2013 restera une année de gloire pour Kim Ki-duk. Pietà, son dix-huitième long métrage, a remporté en ce début d'année la récompense suprême de la Mostra de Venise, le lion d’or. Attribué au Faust d’Alexandre Sokurov l’an dernier (œuvre d’une rarissime beauté), le nouveau film de Kim Ki-duk intrigue grandement pour une récompense de cette envergure, et trouble une grande démarche artistique attendue.

Si Pietà devait nous laisser des séquelles après la projection, quelles seraient-elles ? Le problème est bien là. Que dire, que retenir de cette histoire aux allures de déjà vu, étirée sur 1h44, avec un sujet traitable en 20 minutes ? La trame scénaristique, en plus d’être d’une simplicité agaçante, ne participe jamais au décollage du film, en proposant des conflits plus ou moins attendus. Peu de surprises pour un cinéaste sud-coréen, dont les confrères parviennent davantage (Hong Sang-soo, Park Chan Wook, Kim Je-woon) à remuer leur public, à transmettre leur atmosphère. Car c’est ce qu’est Pietà : ni plus ni moins qu’un film d’atmosphère paresseux, avec un climax quasi inexistant, nous étouffant par des scénettes construites sur un faux suspense (ce qui en soit pourrait être une bonne chose).

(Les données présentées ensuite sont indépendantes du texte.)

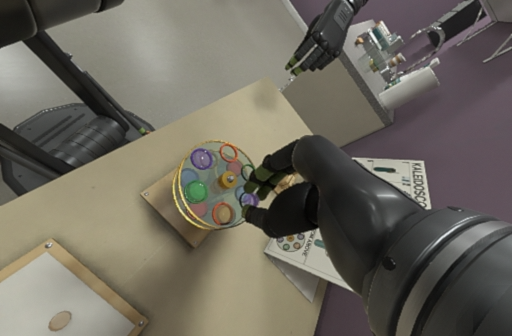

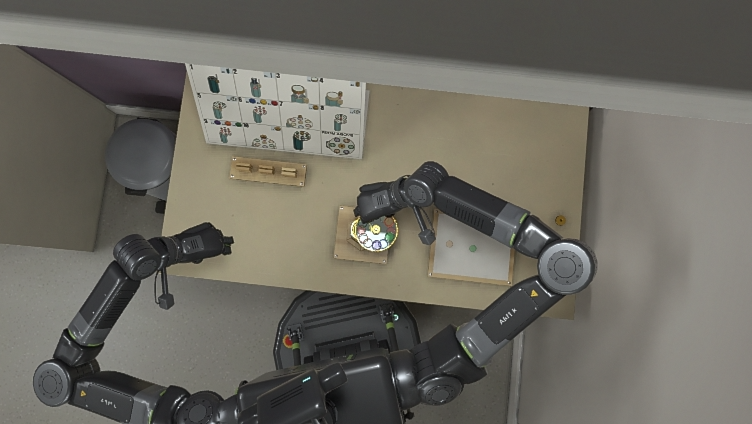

Kang Do est un « être pas comme les autres », en marge de la société contemporaine. L’arrivée d’une femme prétendant être sa mère va bouleverser son mode de vie, et changer radicalement son caractère. Kang Do est un personnage similaire à ceux de Park Chan Wook ou Bong Joon-ho, mais le sérieux avec lequel est traité son aventure manque cruellement d’esthétisation et surtout d’interêt. Filmer au plus près des corps n’apporte rien, tout comme une caméra portée utilisée faiblement. La mise en scène vaine de Kim Ki-duk, sans être académique, ne progresse jamais tout au long du film et en vient même à s’auto caricaturer.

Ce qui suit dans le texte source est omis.